Nada define la calidad de una democracia como la justicia independiente. De ahí el recelo con los gobiernos que en “nombre del pueblo” buscan “democratizar la justicia”, para domesticarla.
Casi todos los presidentes del continente tienen líos pendientes con la justicia. Algunos porque no la procuran con voluntad política como Enrique Peña Nieto. Otros porque se adueñaron de ella con jueces y fiscales gubernamentales, como Maduro y Correa. Muchos porque la evaden, como Kirchner; y otros porque enfrentan a dos tipos de justicia, la ordinaria y la política, como Rousseff.
En Brasil la dura justicia ordinaria, que ya envió ministros, legisladores y empresarios a la cárcel, la apuntalan manifestaciones que piden la cabeza de la presidenta, por tanta corrupción. Pero las marchas incentivan la justicia paralela, la del Congreso, muchas veces revanchista y oportunista, más que movida por el bien común.
La justicia brasileña demostró independencia, y sería prudente esperar su juicio.
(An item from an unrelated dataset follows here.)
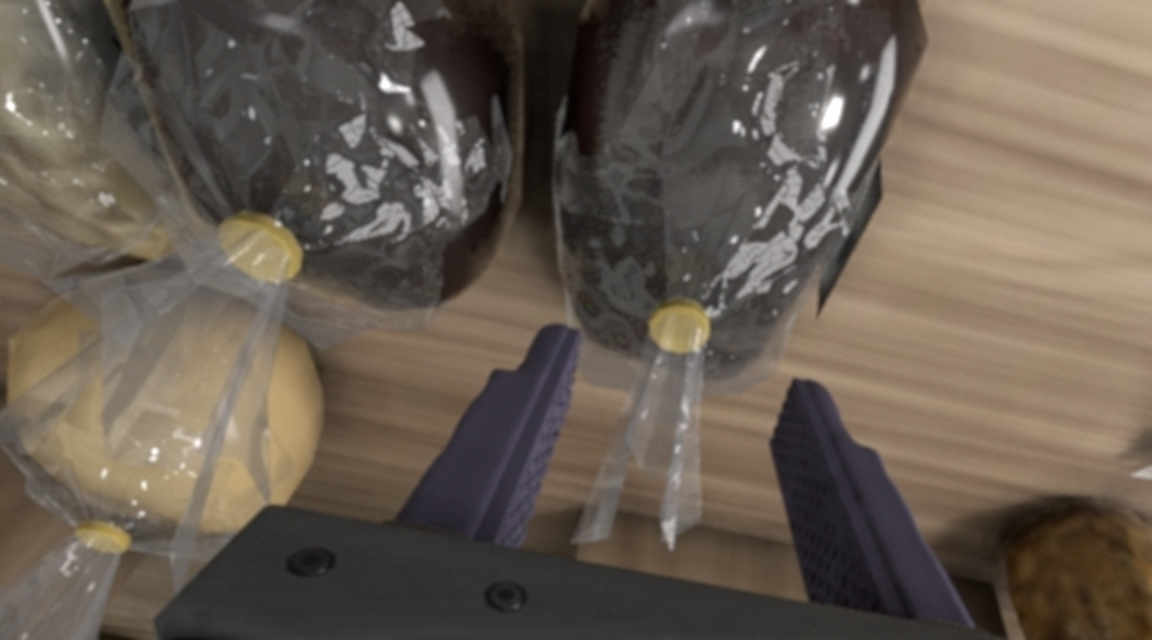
Sería mejor darle tiempo a la Corte Suprema para que resuelva los 54 expedientes que vinculan dineros mal habidos de Petrobras a la fundación y negociados del expresidente Lula da Silva y a las campañas electorales de Rousseff.
La justicia brasileña junto a la de Uruguay, Costa Rica y Chile, es la más independiente y eficiente. En varios países, con justicia contaminada, un sistema corroído por el poder político genera un círculo vicioso de corrupción e impunidad infinitas.
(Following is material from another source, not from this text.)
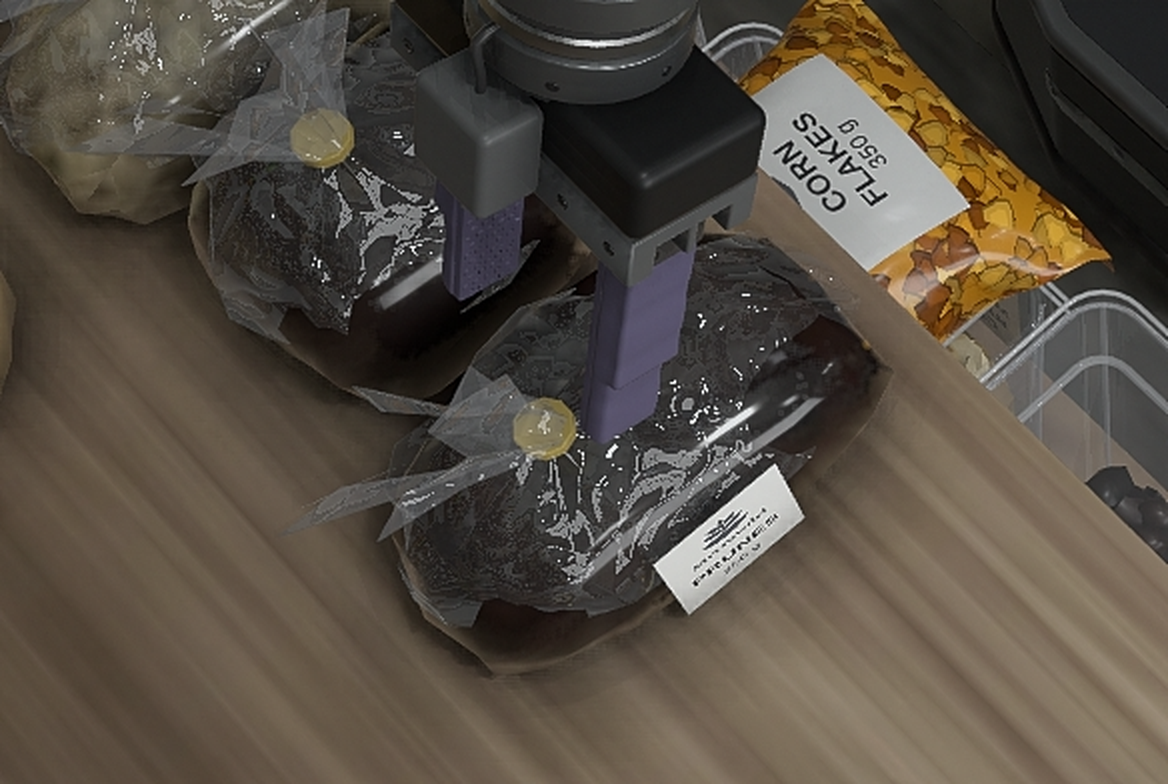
En Argentina los casos irresueltos se amontonan, unos de alto voltaje internacional, como el atentado contra la AMIA y la muerte aún dudosa del fiscal Alberto Nisman. Si se suma la inmunidad de autoridades y funcionarios comprada a jueces y fiscales adictos, nadie debería sorprenderse que el sistema político parece desmoronarse, hasta lo más simple es traumático y forzado, el país se estanca, las inversiones extranjeras se van, mientras la inseguridad pública y la violencia son intolerables.
No puede haber confianza interna e internacional cuando la élite se blinda con leyes especiales y tribunales adictos. En estos sistemas corruptos no es fácil ser juez o fiscal independiente.
Perú, Colombia, México (y ahora Argentina), demostraron cómo los sistemas judiciales suelen debilitarse al domesticarlos la política, permeables a las mafias y el narcotráfico. Los obispos argentinos, que ya habían adoptado la máxima del papa Francisco de que la falta de independencia judicial es “terrorismo de Estado”, ahora imploran a los políticos ir contra el narcotráfico, ante la indiferencia en la campaña electoral para octubre.
Los países que casi son “Estados fallidos” demuestran que los narcotraficantes siempre aumentarán la apuesta para que la justicia sea corrupta y débil.
Así, los jueces no pueden ser equitativos y probos. Mandar a la cárcel a alguien por unos gramos de marihuana y no poder hacerlo con otros que roban millones, pero se blindan con leyes y sobornos, es parte de la frustración.
La justicia es un ideal y es perfectible, y rara vez satisface a todos. Pero cuando está domesticada, jamás puede ser buena. La justicia politizada es el mayor vicio del subdesarrollo.